If it’s successful, the program will expand gradually through fifth grade at those four schools. It will be open to English learners from around the district, with transportation provided.
For English learners who choose to stay at the other three elementary schools, students will spend their day in English classrooms where teachers will be trained to help them access the content in English. Students will also get 45 minutes in English language development in both models, as required by law.
MGT hired Darlene LeDoux, a longtime bilingual administrator from Denver, to observe, coach, and monitor the program.
The district also will look into creating a dual language magnet school. Dual language programs usually split Spanish and English instruction during the day, but are offered to both native-English speakers and non-English speakers, so all students are learning a language at the same time.
For years, English-speaking families in the district have asked for bilingual programming, saying that it may help their children better integrate with the community’s large Hispanic population and learn a skill that might help them in the future.
Lopez, the district’s language, culture, and equity manager, counts herself in that group.
“I lost that part of my culture,” Lopez said. “It’s something I hoped the biliteracy program would turn into when my kids got into kindergarten, so it’s something I value.”
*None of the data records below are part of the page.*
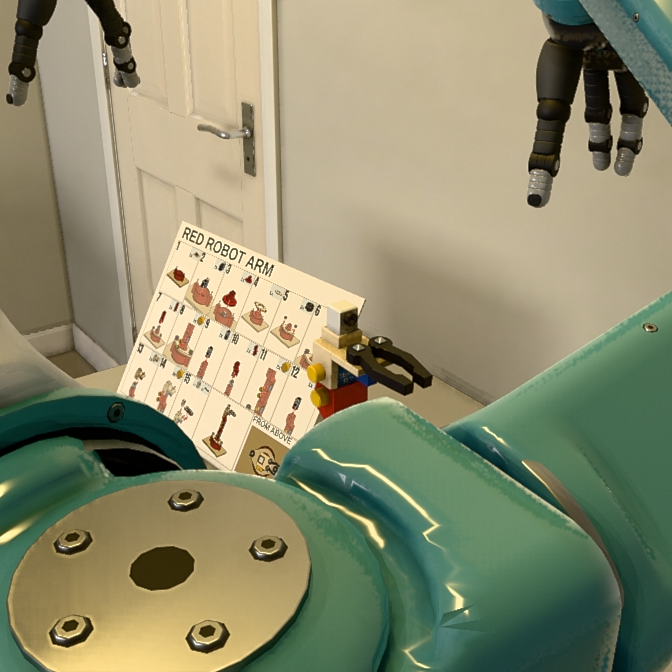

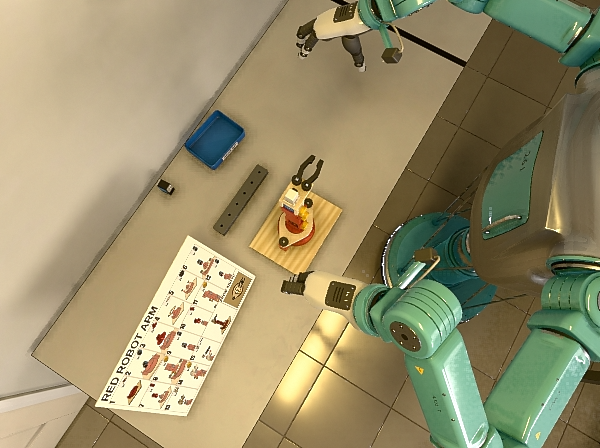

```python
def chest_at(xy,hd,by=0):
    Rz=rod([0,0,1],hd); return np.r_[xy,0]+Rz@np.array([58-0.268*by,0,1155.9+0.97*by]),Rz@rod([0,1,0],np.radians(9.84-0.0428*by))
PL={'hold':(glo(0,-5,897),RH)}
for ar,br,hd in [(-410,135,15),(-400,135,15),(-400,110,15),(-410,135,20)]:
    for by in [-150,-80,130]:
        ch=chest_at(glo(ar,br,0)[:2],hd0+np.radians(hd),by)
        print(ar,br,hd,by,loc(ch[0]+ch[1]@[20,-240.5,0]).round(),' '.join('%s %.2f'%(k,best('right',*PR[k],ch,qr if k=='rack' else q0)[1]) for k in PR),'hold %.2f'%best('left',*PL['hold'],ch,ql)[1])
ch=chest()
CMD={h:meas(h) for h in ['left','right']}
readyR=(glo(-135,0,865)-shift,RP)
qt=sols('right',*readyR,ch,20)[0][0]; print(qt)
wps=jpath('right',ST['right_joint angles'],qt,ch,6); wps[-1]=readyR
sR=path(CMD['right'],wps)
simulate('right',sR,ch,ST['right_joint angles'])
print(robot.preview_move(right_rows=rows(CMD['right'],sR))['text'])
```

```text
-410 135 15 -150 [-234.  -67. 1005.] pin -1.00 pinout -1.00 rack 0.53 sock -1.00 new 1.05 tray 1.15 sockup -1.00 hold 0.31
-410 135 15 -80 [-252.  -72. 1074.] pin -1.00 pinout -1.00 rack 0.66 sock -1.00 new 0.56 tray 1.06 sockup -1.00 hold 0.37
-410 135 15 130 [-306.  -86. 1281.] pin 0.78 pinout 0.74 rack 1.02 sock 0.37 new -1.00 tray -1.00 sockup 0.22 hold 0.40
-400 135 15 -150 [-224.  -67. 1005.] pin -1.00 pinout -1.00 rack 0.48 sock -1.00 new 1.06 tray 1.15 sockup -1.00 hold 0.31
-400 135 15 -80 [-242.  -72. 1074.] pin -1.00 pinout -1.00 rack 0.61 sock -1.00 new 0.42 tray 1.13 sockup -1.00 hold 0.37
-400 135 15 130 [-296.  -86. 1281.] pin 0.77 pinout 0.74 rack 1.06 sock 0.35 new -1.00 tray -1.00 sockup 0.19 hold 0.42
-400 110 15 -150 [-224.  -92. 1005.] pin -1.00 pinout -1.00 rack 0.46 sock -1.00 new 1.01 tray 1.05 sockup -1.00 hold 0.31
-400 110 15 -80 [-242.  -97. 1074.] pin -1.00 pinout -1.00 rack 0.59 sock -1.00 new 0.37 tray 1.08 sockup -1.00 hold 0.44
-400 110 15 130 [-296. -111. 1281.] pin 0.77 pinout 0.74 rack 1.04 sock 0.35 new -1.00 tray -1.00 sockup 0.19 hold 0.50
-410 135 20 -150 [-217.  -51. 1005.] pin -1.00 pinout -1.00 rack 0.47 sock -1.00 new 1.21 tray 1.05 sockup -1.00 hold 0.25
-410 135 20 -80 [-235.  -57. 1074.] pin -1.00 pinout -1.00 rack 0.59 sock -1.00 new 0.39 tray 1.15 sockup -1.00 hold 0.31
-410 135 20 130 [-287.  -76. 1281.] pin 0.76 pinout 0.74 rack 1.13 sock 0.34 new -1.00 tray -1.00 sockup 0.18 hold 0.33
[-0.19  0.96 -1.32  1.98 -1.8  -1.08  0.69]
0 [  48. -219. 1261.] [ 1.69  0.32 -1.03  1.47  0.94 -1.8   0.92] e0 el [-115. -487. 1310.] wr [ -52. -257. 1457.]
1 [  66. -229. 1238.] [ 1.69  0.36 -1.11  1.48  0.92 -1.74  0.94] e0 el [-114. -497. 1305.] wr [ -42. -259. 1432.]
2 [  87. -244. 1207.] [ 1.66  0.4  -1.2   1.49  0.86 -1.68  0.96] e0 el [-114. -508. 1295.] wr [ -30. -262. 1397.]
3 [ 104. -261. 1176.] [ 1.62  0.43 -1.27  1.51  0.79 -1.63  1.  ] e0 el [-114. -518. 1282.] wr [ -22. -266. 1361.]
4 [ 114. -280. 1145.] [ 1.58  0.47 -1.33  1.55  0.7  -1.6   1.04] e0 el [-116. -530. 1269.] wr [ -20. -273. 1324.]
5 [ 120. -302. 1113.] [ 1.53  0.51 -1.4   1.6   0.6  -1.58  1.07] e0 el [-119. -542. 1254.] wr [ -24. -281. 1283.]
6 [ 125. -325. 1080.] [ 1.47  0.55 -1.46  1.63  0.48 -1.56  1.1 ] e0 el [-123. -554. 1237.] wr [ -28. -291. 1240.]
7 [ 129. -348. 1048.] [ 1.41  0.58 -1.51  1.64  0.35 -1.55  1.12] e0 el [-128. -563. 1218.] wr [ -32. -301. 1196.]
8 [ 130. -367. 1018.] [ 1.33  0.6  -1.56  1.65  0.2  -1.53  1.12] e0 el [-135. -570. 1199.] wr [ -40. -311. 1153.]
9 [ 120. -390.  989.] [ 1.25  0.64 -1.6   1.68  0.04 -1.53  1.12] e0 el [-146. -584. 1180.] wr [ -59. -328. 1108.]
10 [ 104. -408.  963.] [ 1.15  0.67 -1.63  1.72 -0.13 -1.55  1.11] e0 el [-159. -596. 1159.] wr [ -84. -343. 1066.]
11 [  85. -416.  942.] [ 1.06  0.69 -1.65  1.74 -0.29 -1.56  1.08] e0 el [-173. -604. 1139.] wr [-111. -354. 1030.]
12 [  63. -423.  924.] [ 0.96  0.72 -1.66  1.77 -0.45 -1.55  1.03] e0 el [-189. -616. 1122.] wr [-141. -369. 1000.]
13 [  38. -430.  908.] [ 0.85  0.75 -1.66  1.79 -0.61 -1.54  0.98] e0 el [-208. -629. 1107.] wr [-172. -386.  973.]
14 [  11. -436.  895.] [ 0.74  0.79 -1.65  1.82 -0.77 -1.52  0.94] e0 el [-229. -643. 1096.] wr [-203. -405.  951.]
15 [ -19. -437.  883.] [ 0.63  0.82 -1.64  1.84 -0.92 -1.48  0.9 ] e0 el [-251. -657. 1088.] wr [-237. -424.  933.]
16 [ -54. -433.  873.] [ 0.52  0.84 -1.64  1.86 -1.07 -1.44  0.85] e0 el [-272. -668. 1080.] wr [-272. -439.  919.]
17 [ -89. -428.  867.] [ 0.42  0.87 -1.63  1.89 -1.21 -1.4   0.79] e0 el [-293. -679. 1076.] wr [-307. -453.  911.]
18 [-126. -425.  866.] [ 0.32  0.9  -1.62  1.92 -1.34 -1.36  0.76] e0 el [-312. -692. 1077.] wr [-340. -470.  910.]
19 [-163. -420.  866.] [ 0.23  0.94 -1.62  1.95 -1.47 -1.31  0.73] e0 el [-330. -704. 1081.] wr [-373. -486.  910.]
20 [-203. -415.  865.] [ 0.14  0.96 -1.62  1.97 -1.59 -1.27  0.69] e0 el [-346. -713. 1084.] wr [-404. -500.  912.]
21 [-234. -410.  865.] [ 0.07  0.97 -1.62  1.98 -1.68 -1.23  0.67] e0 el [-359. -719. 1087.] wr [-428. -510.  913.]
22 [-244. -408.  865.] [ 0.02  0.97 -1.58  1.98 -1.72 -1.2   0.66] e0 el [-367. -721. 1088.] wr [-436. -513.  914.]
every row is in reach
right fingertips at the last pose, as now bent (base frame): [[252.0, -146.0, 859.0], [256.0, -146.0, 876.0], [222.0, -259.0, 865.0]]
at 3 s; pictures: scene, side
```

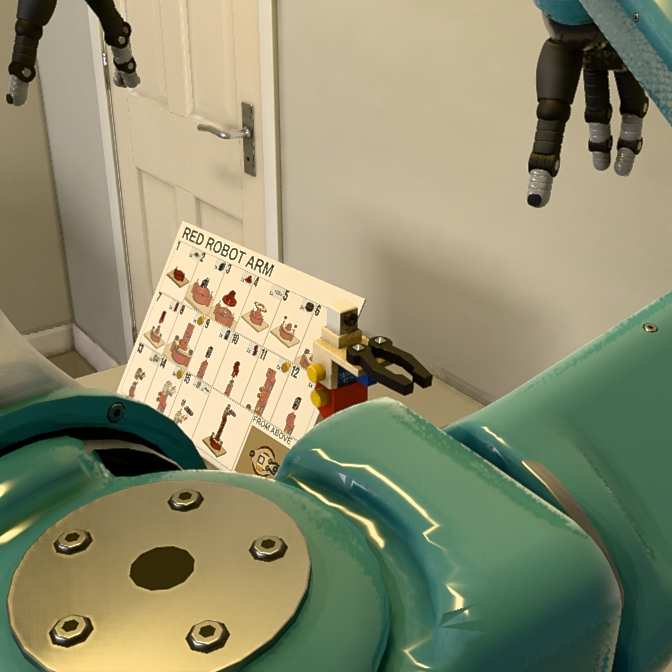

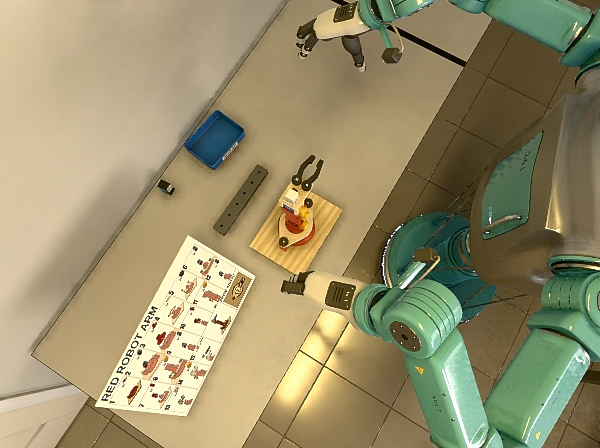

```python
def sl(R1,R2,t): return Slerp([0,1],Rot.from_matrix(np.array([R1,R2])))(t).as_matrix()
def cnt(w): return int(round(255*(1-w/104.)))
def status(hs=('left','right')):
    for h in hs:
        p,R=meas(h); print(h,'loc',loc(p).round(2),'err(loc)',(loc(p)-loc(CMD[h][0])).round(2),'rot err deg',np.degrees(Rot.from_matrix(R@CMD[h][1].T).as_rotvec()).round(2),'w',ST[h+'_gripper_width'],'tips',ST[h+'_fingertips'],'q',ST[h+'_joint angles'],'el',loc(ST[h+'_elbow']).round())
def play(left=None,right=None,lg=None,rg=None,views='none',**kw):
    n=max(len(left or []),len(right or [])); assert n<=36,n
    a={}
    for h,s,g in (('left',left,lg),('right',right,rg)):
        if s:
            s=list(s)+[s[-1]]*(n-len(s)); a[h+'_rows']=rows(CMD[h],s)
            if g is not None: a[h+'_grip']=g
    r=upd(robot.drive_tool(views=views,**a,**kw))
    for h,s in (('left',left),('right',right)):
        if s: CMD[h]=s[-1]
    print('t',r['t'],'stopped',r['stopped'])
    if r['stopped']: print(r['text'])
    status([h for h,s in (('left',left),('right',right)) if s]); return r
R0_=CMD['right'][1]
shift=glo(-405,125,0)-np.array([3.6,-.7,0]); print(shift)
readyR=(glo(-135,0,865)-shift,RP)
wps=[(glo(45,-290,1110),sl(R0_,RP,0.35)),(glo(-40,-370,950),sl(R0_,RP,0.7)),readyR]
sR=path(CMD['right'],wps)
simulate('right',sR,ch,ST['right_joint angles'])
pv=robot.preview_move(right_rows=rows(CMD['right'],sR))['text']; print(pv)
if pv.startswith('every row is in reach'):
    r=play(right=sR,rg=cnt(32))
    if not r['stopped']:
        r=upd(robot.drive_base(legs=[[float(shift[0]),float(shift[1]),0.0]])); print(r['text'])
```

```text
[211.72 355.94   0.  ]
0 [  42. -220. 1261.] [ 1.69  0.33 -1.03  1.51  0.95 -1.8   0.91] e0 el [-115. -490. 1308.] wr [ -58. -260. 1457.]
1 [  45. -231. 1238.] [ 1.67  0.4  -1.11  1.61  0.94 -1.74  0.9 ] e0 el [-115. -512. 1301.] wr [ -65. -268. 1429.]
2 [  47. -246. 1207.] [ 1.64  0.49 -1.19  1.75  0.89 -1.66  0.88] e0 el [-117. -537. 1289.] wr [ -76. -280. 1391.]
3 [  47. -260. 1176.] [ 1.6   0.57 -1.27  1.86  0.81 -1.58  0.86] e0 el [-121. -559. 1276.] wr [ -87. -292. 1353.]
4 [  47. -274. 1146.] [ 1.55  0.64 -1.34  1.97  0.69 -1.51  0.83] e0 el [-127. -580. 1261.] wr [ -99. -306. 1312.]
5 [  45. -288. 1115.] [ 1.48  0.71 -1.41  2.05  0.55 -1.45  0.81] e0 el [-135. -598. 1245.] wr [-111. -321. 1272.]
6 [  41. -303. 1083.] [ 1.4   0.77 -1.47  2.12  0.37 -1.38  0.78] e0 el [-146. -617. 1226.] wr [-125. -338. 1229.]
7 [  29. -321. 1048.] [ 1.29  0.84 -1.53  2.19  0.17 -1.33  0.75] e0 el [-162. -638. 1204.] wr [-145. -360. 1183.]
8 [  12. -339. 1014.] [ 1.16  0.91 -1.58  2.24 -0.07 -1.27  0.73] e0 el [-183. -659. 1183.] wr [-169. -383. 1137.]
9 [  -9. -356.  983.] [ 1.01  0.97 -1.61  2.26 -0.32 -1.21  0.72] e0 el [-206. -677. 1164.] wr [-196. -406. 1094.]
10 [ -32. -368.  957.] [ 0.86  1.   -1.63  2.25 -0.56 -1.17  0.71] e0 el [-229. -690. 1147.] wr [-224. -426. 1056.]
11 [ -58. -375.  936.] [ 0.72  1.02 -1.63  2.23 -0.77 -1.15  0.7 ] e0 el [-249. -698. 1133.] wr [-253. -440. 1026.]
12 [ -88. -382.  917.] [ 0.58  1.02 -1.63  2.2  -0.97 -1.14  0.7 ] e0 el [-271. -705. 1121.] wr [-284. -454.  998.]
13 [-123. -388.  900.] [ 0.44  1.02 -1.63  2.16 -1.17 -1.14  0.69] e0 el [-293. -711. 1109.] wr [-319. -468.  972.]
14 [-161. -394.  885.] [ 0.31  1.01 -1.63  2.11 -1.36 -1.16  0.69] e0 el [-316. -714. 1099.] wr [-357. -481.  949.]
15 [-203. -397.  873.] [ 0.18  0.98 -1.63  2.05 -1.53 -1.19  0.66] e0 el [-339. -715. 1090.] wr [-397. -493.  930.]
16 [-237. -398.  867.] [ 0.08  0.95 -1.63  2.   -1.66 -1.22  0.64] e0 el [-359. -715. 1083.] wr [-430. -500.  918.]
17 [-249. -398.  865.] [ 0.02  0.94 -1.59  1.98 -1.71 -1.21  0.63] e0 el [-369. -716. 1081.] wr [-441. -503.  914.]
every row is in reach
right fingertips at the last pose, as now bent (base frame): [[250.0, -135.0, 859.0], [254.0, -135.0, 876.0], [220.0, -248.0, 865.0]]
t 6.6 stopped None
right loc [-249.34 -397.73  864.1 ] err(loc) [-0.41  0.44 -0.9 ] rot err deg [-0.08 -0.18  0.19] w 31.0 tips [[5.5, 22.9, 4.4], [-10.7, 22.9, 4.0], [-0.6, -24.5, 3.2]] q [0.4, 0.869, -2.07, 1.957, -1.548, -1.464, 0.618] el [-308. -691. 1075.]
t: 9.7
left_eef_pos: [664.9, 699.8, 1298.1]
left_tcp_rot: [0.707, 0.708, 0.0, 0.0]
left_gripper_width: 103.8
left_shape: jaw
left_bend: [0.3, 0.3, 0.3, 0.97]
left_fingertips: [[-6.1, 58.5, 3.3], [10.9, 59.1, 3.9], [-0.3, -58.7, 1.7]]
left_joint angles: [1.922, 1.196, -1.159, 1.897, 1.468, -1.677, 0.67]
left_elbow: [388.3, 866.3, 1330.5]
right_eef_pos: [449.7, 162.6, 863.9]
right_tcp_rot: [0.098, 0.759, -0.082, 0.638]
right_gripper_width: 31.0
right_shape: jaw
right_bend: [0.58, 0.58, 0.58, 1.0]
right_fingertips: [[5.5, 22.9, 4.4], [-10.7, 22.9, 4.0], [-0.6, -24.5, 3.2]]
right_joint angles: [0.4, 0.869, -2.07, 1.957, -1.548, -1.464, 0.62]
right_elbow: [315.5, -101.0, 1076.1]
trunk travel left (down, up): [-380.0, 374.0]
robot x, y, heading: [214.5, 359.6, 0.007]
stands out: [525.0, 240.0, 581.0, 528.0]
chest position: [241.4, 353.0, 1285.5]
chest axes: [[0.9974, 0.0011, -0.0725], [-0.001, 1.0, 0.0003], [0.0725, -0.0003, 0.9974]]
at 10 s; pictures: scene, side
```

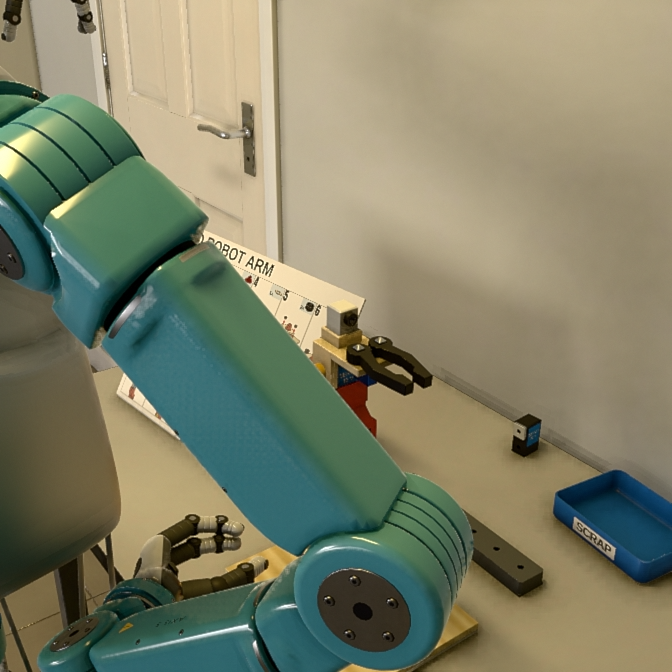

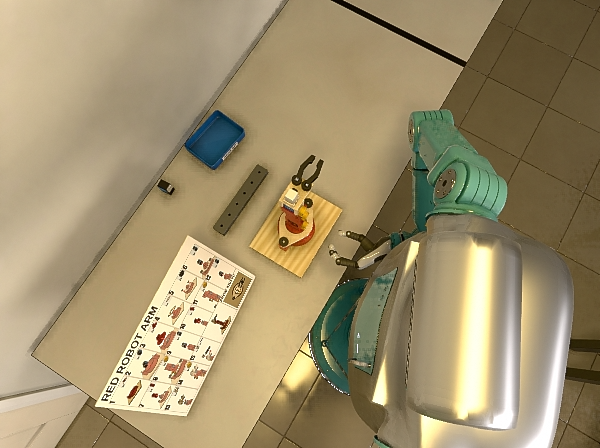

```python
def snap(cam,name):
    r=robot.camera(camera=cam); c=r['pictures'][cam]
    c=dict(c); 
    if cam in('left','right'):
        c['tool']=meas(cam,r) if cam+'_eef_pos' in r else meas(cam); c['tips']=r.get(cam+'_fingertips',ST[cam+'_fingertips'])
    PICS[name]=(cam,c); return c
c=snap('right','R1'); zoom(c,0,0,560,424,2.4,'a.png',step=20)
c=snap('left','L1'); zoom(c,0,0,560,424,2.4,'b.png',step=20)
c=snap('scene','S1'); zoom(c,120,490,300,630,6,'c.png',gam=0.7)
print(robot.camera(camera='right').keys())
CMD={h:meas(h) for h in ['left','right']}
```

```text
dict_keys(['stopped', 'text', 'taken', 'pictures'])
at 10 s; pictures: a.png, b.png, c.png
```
In response to feedback, district leaders said they edited the plan to add more details about the bilingual model, calling it “an enhancement of the biliteracy approach” that “builds on the foundational strategies of the Spanish literacy block.”
Kathy Escamilla, a researcher at the University of Colorado Boulder’s BUENO Center who had been working on the district’s biliteracy program, disagrees with how Adams 14 is now describing the biliteracy program as just a two-hour literacy class in Spanish.
“It was two hours in Spanish and two hours in English, and the two languages were connected,” Escamilla said.
She added that giving students more instruction in their native Spanish language doesn’t by itself necessarily translate into good results. Still, she said a bilingual model can work.
“If they do something with love and with consistency and if they invest in their teachers so that they retain teachers, there are a lot of programs that will probably work for them,” Escamilla said.
Adams 14 school board members also pressed the district about how teachers are trained, and what curriculum they will use.
So far, the district will only be providing bilingual teachers with Spanish curriculum for language arts and math classes, even though teachers will have to teach other courses in Spanish.
Lopez said that in elementary school, science and social studies content is integrated with language arts instruction. But she said they will be listening in case teachers say they need more resources in Spanish.
Teachers participating in the bilingual pilot this year were allowed to see parts of the plan, but not the whole thing.
“I do like the model but give us the training we need in order for us to be successful,” said Virginia Valverde, a bilingual kindergarten teacher. She said she has received only about three days of training.
Although district leaders say they engaged with parents, teachers, and the community through an advisory committee in 2018, those in that group say that the communication wasn’t clear, the group was suggesting a dual-language model, and the district never followed up.
“The problem with this district is they propose something and they don’t really let anybody know until it’s actually pushed through,” Valverde said.
Attorney Fero said the plan is largely written to comply with the law and there are parts that can’t be changed, regardless of feedback.
“It doesn’t make sense to give every teacher the current draft of the plan,” Fero said. “So much of it is non-negotiable.”
Lopez said that she knows the district could have communicated better, and said there are plans to do better in the future.
Board member Dominick Moreno urged the district not focus only on legal compliance.
“To me that’s the bare minimum,” Moreno said. “We are really uniquely positioned. We should take the opportunity to really be leaders in this area.”